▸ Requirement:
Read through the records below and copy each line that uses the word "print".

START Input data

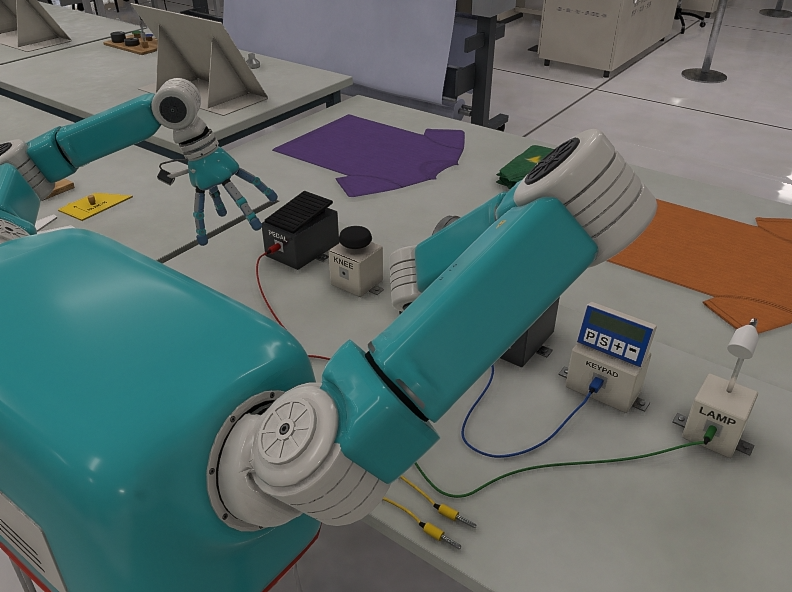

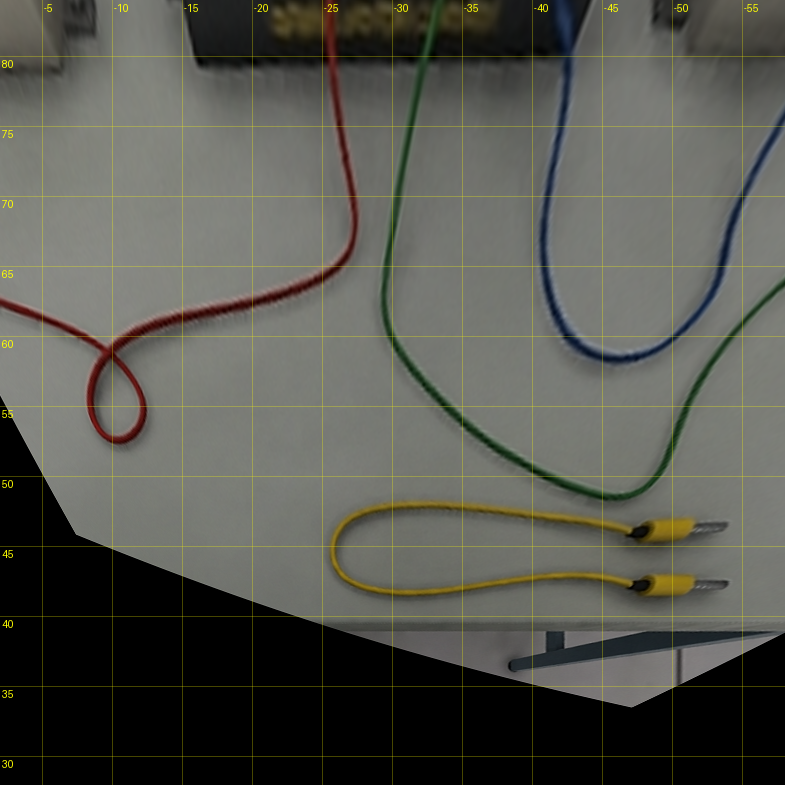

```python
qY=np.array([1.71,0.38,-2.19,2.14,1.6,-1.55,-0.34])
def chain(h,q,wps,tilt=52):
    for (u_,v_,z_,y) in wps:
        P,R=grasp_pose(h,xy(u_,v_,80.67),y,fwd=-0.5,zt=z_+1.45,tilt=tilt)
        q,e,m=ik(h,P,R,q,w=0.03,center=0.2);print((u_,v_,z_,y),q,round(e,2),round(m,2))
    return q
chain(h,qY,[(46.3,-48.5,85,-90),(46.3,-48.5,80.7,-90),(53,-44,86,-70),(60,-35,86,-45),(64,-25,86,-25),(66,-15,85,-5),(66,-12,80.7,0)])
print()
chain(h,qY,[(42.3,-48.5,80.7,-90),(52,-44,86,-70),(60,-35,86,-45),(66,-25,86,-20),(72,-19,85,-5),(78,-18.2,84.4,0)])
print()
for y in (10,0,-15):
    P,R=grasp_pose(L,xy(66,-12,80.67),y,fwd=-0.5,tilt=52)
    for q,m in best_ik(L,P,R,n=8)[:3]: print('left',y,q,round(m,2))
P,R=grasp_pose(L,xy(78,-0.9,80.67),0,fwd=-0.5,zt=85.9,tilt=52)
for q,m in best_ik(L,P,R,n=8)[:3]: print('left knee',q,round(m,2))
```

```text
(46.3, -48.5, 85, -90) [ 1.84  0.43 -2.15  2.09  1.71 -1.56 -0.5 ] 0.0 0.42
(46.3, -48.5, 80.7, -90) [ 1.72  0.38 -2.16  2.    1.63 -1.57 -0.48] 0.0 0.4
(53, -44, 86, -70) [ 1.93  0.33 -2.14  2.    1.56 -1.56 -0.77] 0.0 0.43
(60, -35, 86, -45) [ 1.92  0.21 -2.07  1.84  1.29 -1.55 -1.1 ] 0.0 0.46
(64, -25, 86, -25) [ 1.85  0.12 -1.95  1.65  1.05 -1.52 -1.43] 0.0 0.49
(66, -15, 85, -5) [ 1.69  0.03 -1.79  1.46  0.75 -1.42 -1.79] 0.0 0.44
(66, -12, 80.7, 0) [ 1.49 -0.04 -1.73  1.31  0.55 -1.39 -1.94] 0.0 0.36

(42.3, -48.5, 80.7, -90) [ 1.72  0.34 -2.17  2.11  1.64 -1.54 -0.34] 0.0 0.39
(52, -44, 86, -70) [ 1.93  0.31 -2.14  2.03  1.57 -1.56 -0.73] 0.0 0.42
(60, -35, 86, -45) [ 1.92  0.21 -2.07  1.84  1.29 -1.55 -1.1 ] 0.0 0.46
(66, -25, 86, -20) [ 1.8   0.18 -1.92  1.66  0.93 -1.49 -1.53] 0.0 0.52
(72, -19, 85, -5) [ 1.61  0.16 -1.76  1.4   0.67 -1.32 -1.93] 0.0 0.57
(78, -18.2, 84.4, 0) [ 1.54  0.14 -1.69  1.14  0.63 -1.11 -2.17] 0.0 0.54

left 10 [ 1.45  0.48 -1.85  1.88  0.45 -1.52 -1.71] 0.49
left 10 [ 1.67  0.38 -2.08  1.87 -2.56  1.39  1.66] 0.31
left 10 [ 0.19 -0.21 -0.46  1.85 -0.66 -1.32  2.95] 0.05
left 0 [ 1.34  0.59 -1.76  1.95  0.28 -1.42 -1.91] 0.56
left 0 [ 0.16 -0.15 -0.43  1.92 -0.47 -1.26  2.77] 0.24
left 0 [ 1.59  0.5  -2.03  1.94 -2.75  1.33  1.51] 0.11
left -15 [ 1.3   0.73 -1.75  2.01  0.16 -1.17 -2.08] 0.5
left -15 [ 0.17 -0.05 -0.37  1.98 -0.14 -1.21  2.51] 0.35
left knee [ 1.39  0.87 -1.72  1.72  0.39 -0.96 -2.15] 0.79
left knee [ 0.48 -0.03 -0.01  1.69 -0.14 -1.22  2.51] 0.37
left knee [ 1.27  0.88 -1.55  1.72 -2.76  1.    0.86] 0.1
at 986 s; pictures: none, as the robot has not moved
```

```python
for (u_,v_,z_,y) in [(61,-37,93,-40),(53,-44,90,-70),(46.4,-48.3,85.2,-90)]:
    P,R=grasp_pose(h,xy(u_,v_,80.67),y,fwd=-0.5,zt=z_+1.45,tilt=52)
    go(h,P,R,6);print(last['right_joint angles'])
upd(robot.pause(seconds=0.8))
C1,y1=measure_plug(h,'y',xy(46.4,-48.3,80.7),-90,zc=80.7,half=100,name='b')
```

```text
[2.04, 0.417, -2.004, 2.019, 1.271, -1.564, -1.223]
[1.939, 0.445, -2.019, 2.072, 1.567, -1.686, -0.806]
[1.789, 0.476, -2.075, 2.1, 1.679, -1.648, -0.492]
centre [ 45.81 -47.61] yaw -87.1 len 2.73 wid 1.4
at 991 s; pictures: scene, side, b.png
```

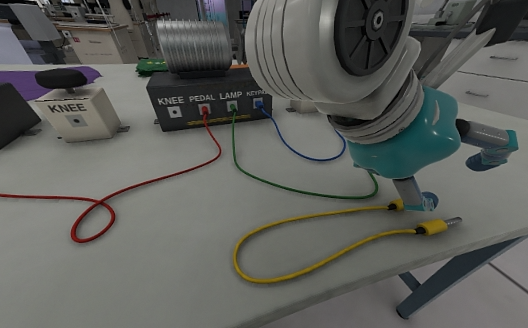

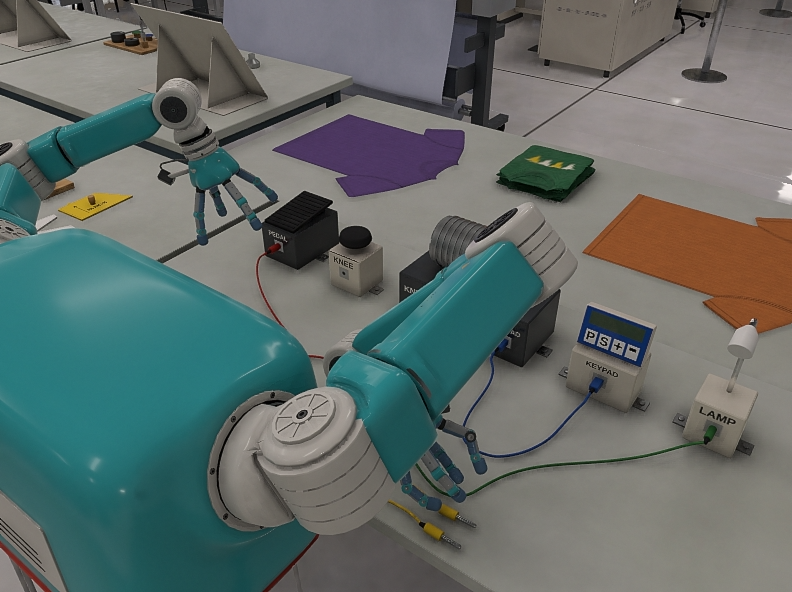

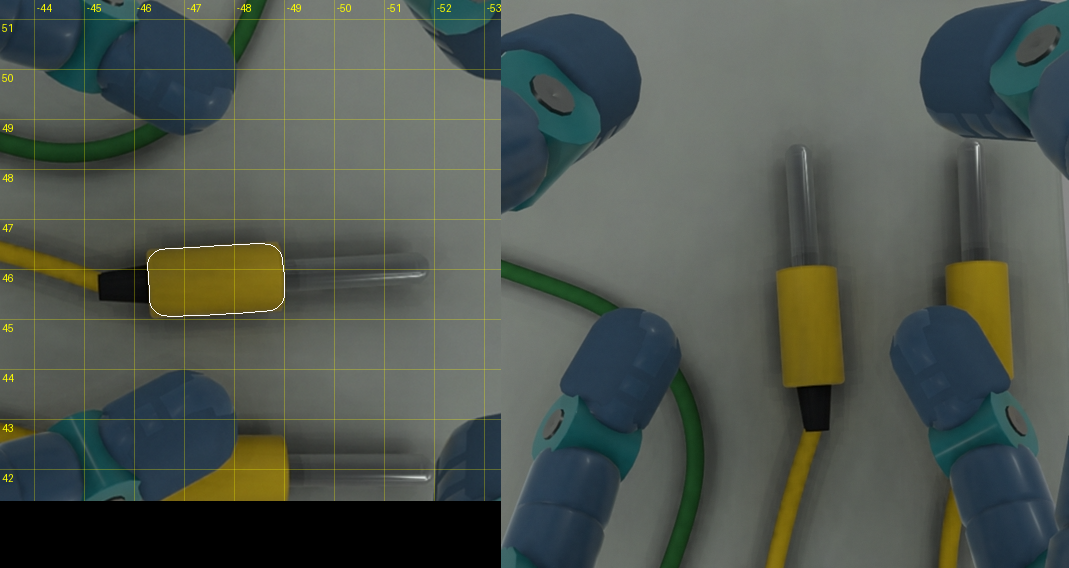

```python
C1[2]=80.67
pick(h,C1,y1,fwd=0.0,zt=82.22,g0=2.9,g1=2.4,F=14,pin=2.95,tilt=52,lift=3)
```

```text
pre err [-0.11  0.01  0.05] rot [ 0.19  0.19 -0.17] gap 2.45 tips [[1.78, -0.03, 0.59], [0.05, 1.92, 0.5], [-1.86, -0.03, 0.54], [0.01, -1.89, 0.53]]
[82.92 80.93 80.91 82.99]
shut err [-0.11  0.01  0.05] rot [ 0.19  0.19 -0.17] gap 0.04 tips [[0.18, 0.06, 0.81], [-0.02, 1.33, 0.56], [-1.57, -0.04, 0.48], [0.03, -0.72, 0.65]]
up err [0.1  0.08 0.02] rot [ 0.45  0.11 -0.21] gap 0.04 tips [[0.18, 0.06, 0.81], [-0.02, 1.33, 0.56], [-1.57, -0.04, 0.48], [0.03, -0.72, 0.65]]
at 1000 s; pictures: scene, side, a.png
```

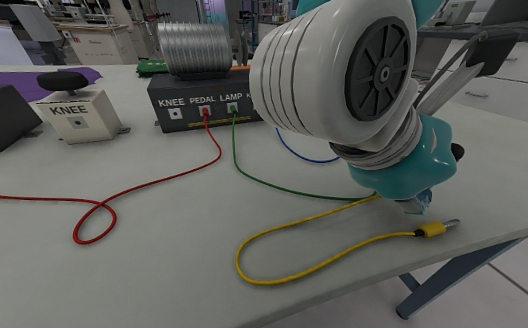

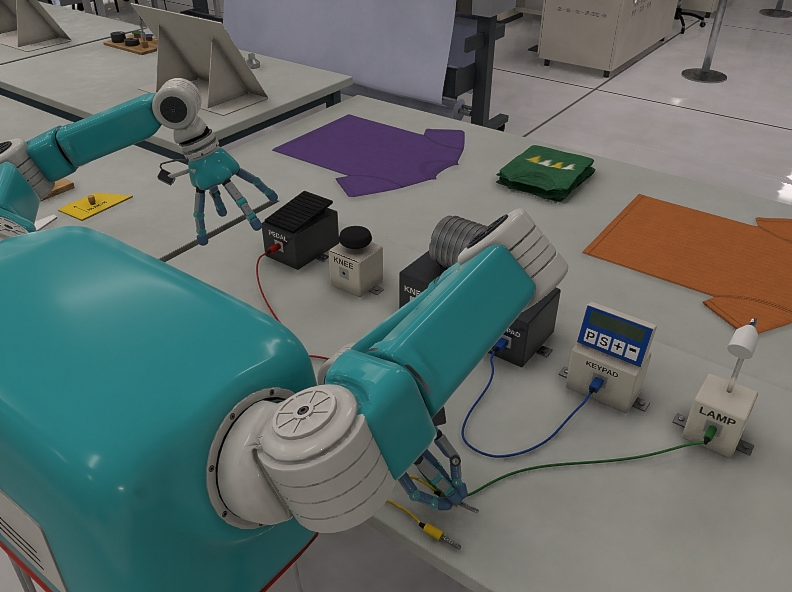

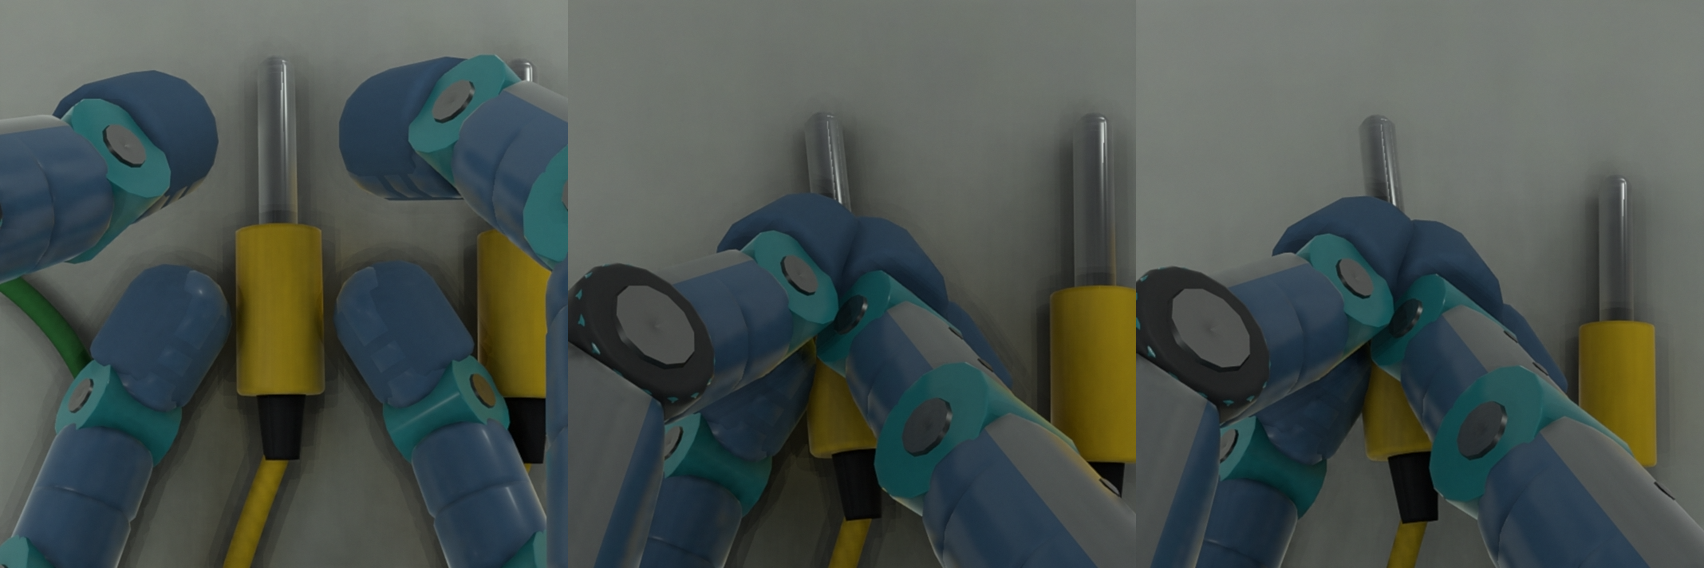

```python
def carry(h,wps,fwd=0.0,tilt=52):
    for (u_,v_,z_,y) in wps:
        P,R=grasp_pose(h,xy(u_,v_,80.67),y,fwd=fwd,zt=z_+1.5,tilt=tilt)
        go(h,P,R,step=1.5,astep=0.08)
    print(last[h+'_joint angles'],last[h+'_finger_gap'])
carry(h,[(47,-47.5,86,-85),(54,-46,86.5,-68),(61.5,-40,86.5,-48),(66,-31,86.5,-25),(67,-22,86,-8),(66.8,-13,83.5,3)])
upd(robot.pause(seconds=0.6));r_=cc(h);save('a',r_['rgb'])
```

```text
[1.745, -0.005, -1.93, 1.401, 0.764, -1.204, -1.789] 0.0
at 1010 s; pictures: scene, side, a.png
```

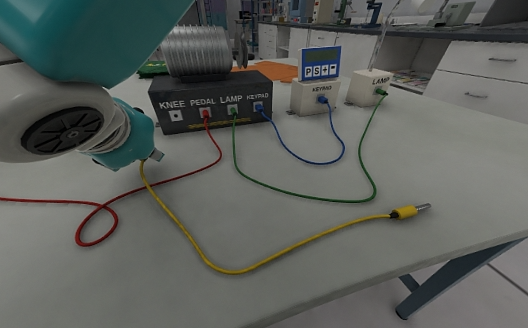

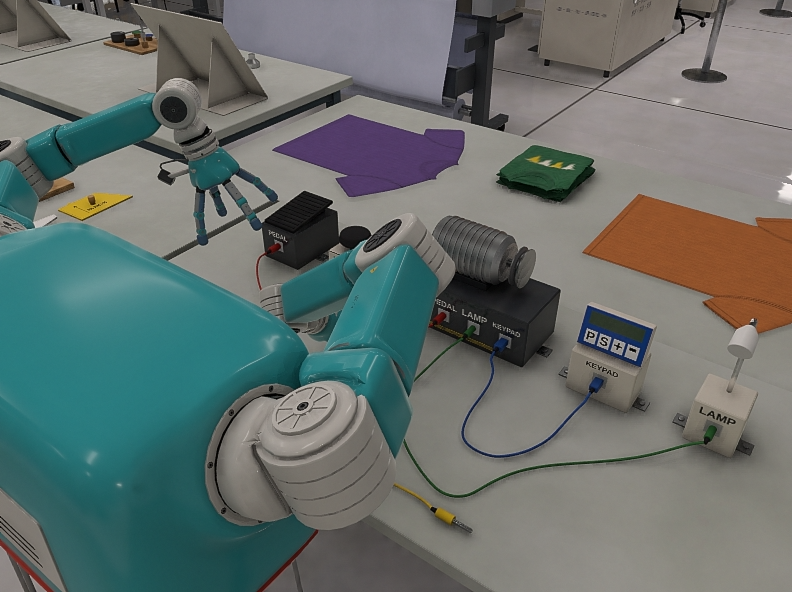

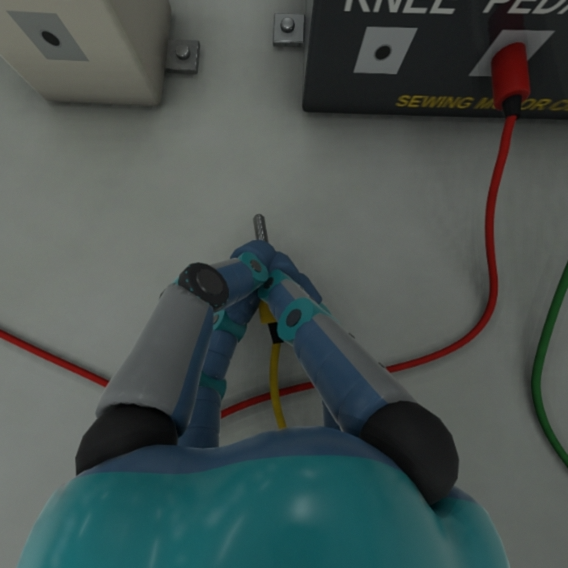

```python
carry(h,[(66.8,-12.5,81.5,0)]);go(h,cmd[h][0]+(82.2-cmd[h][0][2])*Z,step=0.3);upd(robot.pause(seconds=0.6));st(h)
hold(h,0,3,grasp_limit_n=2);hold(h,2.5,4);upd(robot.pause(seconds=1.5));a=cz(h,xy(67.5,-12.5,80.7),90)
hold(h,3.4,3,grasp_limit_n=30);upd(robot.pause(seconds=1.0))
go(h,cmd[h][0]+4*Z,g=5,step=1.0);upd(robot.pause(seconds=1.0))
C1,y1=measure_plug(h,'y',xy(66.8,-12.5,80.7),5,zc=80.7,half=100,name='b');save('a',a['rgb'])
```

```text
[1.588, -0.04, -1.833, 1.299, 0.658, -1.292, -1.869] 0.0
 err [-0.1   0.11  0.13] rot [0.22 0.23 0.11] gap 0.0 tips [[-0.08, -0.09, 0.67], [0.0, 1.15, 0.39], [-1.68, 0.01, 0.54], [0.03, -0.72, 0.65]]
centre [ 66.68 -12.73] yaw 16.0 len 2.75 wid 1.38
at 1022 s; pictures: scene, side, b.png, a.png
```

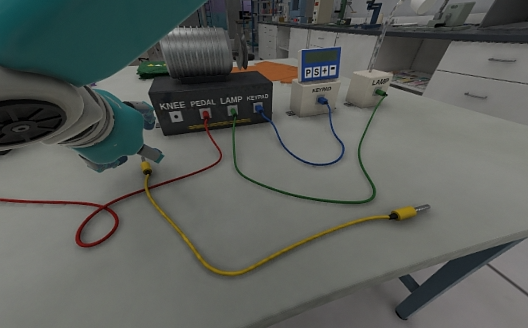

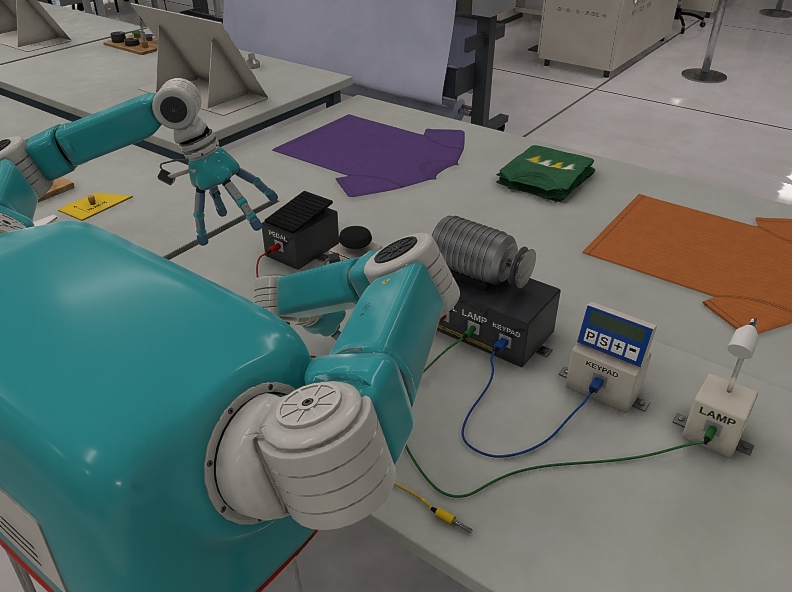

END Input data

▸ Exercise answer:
        q,e,m=ik(h,P,R,q,w=0.03,center=0.2);print((u_,v_,z_,y),q,round(e,2),round(m,2))
print()
print()
    for q,m in best_ik(L,P,R,n=8)[:3]: print('left',y,q,round(m,2))
for q,m in best_ik(L,P,R,n=8)[:3]: print('left knee',q,round(m,2))
    go(h,P,R,6);print(last['right_joint angles'])
    print(last[h+'_joint angles'],last[h+'_finger_gap'])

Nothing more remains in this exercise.